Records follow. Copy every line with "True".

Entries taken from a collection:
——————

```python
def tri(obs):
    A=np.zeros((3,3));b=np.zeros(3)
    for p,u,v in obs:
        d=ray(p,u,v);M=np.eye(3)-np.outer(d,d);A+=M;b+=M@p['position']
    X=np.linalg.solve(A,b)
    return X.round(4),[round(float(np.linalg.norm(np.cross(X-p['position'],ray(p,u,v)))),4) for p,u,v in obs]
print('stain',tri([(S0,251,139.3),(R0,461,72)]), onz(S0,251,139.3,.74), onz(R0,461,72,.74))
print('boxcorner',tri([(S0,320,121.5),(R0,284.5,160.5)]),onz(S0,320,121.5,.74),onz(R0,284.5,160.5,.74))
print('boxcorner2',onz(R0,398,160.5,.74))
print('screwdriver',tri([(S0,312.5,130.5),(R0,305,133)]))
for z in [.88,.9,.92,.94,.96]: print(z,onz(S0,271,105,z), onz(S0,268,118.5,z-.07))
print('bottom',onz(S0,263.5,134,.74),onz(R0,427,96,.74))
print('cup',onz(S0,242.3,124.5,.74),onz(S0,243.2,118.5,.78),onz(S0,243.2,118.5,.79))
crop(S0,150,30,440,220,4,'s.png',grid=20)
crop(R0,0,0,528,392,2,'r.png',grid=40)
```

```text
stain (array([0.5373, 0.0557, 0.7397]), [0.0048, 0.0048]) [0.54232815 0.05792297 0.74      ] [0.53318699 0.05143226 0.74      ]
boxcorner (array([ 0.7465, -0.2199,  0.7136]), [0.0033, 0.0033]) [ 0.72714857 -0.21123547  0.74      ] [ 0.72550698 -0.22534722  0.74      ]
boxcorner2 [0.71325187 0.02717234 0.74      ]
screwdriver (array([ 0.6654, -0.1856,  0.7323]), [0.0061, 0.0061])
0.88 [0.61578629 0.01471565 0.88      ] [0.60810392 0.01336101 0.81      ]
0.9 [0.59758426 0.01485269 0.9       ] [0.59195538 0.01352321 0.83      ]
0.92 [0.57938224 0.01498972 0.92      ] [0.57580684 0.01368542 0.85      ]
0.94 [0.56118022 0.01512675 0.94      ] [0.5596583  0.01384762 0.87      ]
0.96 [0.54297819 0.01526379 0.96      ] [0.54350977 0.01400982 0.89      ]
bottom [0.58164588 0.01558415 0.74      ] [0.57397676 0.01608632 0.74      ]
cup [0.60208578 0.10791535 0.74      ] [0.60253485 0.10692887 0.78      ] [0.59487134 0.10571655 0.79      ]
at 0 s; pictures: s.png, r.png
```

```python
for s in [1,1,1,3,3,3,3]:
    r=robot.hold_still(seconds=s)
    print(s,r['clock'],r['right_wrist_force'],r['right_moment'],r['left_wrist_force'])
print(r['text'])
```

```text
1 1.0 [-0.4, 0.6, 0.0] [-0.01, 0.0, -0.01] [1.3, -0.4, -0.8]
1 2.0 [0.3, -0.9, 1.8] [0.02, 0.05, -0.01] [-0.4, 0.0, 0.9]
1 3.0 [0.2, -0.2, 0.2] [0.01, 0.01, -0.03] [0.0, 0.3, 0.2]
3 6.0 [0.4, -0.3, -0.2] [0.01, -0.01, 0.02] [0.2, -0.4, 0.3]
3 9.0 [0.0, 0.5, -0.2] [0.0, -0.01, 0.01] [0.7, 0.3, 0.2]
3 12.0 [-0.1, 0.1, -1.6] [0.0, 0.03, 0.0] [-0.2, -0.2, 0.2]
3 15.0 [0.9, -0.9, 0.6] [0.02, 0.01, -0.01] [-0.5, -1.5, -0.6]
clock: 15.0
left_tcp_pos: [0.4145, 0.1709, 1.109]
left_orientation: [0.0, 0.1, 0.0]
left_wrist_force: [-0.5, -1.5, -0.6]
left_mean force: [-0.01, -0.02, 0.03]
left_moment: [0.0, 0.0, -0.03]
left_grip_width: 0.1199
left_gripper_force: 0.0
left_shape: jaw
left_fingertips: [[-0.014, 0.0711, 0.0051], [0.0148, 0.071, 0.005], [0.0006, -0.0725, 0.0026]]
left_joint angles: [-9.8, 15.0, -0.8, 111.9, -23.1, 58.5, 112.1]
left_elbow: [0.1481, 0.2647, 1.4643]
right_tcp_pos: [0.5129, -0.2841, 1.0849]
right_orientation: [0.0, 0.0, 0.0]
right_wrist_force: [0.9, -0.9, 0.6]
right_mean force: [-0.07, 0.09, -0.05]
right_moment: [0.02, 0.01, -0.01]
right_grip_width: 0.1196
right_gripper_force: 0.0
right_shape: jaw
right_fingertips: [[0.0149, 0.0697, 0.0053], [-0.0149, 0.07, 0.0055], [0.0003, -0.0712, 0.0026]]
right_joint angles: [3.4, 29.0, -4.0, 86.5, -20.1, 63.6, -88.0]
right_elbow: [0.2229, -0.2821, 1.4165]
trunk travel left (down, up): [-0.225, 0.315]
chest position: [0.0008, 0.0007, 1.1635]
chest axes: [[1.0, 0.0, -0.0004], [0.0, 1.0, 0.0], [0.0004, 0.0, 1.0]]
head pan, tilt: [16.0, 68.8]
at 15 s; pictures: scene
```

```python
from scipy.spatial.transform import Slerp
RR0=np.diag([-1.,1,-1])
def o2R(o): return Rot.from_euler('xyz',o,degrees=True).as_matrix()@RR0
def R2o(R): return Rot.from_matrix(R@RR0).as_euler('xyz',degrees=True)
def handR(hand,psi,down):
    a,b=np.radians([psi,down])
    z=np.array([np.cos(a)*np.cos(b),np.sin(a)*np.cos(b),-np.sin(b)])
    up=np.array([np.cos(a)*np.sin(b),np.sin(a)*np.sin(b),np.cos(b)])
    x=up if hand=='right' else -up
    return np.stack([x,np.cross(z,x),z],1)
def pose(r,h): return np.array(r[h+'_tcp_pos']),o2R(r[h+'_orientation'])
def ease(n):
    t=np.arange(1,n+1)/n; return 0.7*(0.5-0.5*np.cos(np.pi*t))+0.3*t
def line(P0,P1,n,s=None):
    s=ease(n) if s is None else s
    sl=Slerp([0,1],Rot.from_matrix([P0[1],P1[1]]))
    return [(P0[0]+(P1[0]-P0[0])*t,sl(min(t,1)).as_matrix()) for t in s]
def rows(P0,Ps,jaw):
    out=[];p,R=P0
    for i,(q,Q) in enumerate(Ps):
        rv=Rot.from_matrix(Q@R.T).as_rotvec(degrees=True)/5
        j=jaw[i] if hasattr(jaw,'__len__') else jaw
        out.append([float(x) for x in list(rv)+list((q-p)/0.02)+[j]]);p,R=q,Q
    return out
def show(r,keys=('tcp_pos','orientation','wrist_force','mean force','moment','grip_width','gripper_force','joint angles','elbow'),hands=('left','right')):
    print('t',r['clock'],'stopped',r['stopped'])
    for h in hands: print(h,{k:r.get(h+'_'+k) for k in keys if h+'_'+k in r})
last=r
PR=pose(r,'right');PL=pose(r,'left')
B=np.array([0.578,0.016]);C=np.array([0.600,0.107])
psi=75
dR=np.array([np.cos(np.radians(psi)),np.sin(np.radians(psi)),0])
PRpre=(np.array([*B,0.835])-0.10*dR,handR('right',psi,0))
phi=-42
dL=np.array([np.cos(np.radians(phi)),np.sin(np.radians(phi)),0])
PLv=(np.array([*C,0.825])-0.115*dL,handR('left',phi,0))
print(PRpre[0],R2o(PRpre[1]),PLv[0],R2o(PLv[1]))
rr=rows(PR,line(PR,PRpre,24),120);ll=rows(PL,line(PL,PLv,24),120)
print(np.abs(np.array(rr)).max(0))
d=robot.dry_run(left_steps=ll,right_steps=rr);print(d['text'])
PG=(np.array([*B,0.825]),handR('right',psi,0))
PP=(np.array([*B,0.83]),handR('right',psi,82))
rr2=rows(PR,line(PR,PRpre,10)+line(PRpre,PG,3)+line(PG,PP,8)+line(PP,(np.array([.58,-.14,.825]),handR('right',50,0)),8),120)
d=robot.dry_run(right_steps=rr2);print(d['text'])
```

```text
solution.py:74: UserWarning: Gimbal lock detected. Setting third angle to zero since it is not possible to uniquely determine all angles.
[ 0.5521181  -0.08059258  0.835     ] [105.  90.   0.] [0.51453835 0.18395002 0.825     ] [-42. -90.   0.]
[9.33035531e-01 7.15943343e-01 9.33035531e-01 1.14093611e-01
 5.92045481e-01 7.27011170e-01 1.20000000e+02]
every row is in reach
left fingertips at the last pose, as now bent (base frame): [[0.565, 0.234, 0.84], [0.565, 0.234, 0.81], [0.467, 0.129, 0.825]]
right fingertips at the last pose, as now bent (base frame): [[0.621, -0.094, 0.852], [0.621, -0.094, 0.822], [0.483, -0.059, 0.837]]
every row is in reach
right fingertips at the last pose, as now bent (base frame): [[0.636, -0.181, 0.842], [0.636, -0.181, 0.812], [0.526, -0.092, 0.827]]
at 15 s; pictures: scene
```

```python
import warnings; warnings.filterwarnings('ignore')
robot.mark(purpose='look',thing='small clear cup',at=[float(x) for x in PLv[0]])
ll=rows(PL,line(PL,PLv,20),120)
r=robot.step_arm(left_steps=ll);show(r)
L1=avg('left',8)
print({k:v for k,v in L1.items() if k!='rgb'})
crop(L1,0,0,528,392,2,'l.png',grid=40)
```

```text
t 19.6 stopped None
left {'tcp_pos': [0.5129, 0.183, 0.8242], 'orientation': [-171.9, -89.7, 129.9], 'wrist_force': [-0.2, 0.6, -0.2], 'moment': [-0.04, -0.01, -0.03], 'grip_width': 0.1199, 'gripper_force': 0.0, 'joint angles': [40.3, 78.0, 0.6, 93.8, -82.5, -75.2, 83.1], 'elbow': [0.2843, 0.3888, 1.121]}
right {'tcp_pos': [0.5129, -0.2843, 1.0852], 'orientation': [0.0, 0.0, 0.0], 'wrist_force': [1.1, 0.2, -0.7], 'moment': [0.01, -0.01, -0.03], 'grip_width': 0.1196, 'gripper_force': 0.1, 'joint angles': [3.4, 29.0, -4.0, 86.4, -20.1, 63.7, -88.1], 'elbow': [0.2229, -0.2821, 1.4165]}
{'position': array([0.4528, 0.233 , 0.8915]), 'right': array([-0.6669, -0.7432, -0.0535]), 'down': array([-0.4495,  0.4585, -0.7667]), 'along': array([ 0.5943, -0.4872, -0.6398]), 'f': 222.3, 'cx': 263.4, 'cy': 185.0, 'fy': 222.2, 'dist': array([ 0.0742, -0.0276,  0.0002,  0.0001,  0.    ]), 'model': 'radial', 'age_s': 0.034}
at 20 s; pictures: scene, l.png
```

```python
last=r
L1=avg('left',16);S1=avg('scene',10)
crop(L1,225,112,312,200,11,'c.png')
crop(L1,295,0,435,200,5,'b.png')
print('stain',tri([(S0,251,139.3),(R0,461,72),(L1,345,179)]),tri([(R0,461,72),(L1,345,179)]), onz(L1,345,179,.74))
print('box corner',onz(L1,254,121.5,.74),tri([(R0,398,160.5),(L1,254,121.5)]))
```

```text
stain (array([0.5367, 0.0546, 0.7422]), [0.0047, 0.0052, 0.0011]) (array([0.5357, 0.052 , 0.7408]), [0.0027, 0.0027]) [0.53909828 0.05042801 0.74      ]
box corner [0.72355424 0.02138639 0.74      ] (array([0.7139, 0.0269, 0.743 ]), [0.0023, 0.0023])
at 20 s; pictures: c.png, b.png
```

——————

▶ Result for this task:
def o2R(o): return Rot.from_euler('xyz',o,degrees=True).as_matrix()@RR0
def R2o(R): return Rot.from_matrix(R@RR0).as_euler('xyz',degrees=True)
        rv=Rot.from_matrix(Q@R.T).as_rotvec(degrees=True)/5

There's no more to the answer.